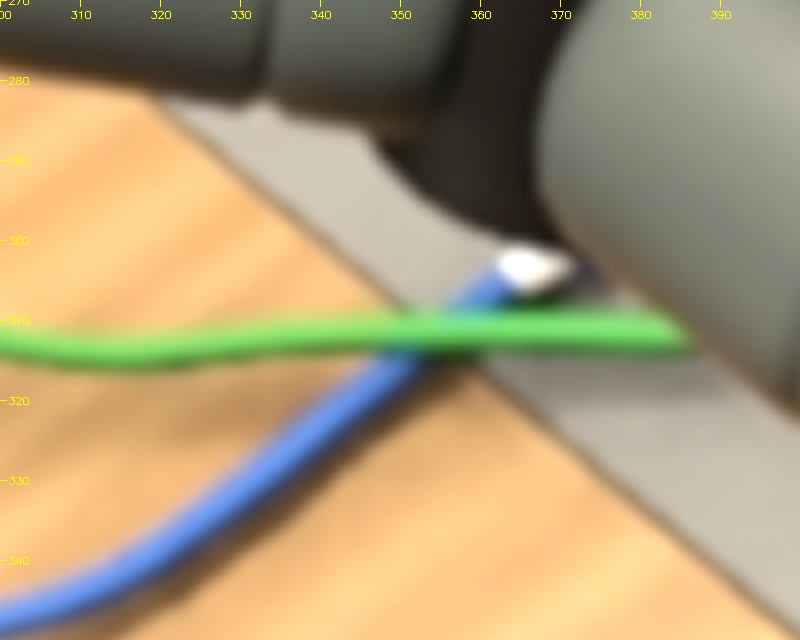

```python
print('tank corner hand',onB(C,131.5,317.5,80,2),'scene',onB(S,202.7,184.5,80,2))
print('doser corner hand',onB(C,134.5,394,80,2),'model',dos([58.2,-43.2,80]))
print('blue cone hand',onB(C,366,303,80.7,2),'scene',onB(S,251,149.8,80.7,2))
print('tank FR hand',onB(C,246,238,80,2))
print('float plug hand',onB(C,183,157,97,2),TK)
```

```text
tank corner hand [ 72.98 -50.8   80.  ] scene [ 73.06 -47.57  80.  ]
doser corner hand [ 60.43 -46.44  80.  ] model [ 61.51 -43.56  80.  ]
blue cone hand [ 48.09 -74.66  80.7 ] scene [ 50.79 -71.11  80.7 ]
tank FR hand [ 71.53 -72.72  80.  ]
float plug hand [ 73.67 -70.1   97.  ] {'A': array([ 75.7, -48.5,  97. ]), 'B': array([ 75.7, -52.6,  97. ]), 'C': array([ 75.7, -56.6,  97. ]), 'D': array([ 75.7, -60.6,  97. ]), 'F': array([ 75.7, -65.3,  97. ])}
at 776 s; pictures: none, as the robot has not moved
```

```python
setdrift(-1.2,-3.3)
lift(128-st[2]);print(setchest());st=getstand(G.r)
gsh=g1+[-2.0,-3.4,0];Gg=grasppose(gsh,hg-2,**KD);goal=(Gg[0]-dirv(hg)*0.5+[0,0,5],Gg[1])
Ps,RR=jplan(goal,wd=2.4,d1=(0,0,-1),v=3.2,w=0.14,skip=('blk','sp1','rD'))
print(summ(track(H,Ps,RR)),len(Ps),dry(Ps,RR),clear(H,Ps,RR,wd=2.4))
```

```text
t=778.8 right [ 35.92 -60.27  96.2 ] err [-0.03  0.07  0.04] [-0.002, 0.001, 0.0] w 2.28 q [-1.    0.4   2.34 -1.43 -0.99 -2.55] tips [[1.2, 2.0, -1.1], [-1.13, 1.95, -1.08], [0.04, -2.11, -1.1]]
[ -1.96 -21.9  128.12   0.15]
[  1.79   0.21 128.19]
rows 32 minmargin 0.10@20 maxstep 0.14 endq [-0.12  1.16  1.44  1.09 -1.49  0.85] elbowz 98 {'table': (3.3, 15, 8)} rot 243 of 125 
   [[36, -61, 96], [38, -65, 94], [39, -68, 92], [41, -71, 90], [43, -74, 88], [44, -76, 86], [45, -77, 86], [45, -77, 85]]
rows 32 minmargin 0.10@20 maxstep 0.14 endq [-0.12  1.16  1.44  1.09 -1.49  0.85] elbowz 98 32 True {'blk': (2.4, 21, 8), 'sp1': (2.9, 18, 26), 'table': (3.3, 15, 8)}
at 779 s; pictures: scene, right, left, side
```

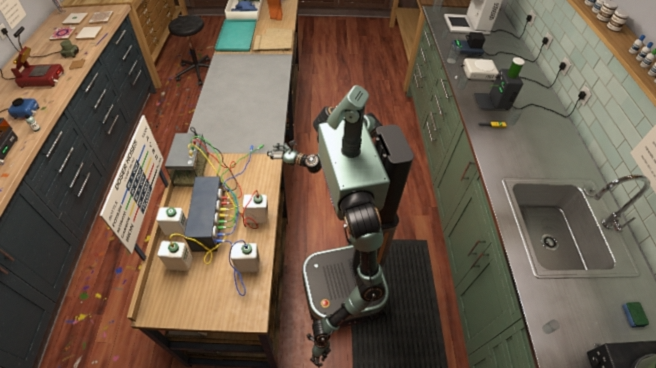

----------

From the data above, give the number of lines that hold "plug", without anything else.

2